Responsible lawmakers have long been searching for ways to get federal spending under control. In addition to eliminating unnecessary spending, the other essential step is to fix the broken budget system that encourages runaway spending. The Family Budget Protection Act (FBPA), introduced this past week by Representatives Jeb Hensarling (R-TX), Paul Ryan (R-WI), Chris Chocola (R-IN) and Christopher Cox (R-CA), presents an enormous opportunity for Congress to create a budget process that encourages belt-tightening.
The Coming Crisis
Federal spending is out of control. Total spending recently topped $20,000 per household for the first time since World War II, as discretionary spending has leaped 39 percent since 2001 and mandatory spending has reached 11 percent of the Gross Domestic Product for the first time ever. In the absence of comprehensive spending reforms, the baby boomers will soon collide with Social Security and Medicare to produce a sea of red ink, leading to massive tax increases or the termination of most federal programs.

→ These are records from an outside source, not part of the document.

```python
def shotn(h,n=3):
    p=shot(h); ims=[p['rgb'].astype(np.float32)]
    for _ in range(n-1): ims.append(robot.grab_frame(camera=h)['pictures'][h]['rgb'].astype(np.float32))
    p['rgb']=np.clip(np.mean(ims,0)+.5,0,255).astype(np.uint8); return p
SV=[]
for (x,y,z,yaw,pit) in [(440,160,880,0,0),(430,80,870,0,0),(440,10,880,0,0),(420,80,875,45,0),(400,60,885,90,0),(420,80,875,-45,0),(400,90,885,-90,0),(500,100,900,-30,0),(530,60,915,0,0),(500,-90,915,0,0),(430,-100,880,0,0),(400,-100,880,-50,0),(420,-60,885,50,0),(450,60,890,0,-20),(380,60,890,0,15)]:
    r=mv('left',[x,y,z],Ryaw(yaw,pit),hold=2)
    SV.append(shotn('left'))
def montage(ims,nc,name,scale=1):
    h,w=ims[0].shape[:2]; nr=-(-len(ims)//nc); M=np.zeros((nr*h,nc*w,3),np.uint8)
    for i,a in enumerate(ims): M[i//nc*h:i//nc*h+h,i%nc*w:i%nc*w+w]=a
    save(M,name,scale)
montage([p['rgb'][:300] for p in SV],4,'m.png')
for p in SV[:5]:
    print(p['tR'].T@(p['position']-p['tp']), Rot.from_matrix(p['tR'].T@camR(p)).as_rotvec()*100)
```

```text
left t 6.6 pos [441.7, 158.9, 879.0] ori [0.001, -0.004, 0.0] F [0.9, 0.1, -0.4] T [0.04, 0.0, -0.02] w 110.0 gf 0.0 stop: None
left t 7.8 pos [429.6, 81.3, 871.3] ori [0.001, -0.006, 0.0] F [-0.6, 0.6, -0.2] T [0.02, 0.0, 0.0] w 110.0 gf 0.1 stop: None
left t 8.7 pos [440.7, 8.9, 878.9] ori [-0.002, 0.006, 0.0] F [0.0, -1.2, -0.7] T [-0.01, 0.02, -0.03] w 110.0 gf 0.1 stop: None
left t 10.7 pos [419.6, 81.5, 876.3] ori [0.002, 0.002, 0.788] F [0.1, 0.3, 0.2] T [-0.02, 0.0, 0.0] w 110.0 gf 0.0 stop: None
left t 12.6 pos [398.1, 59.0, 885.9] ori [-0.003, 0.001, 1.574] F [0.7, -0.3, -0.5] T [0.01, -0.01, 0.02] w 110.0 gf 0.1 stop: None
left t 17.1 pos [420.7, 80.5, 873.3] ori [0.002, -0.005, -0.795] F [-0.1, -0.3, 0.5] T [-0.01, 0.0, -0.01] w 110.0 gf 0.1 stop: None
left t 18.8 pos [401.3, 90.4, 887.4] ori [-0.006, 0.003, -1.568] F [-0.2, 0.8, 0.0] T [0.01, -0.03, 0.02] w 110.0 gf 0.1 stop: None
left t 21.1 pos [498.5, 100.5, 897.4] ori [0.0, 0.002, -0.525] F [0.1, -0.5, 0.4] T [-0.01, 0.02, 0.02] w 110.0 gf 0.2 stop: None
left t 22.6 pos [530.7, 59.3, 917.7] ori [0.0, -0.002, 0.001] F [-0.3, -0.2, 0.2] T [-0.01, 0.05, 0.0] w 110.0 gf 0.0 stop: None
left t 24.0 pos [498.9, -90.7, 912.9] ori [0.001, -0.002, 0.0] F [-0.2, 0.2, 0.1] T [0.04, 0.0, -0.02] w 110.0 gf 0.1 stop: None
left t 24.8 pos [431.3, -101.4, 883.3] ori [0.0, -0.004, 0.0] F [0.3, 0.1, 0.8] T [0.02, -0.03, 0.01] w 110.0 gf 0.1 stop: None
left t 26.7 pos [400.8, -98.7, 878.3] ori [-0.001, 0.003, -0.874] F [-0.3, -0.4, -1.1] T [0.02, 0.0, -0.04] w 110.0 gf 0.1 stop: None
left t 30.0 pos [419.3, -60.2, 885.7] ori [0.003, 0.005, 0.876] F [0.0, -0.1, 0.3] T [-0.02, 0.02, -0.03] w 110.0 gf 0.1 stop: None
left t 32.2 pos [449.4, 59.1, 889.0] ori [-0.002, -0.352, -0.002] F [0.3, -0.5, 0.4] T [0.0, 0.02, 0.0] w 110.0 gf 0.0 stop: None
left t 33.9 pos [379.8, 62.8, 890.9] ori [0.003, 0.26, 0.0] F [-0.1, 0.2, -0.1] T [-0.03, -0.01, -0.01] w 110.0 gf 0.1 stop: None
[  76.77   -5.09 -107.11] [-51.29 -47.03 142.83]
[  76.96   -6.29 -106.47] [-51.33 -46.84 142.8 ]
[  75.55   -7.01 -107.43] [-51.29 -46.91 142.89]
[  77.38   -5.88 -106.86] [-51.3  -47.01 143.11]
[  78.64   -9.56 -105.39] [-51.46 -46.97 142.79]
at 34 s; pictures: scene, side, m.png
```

Averting this budgetary crisis will require the courage to make the difficult and sometimes unpopular spending cuts. Lawmakers willing to take a tough stand need a budget process that helps rather than hinders them and that is not stacked in favor of excessive spending. But Congress is still saddled with an outdated budget process that was created in 1974, when the federal budget was only one-third of its current size.
A New Process
The FBPA's authors recognize that our current budgetary challenges cannot be adequately addressed with a thirty-year-old budget process that has been punched full of holes by successive Congresses.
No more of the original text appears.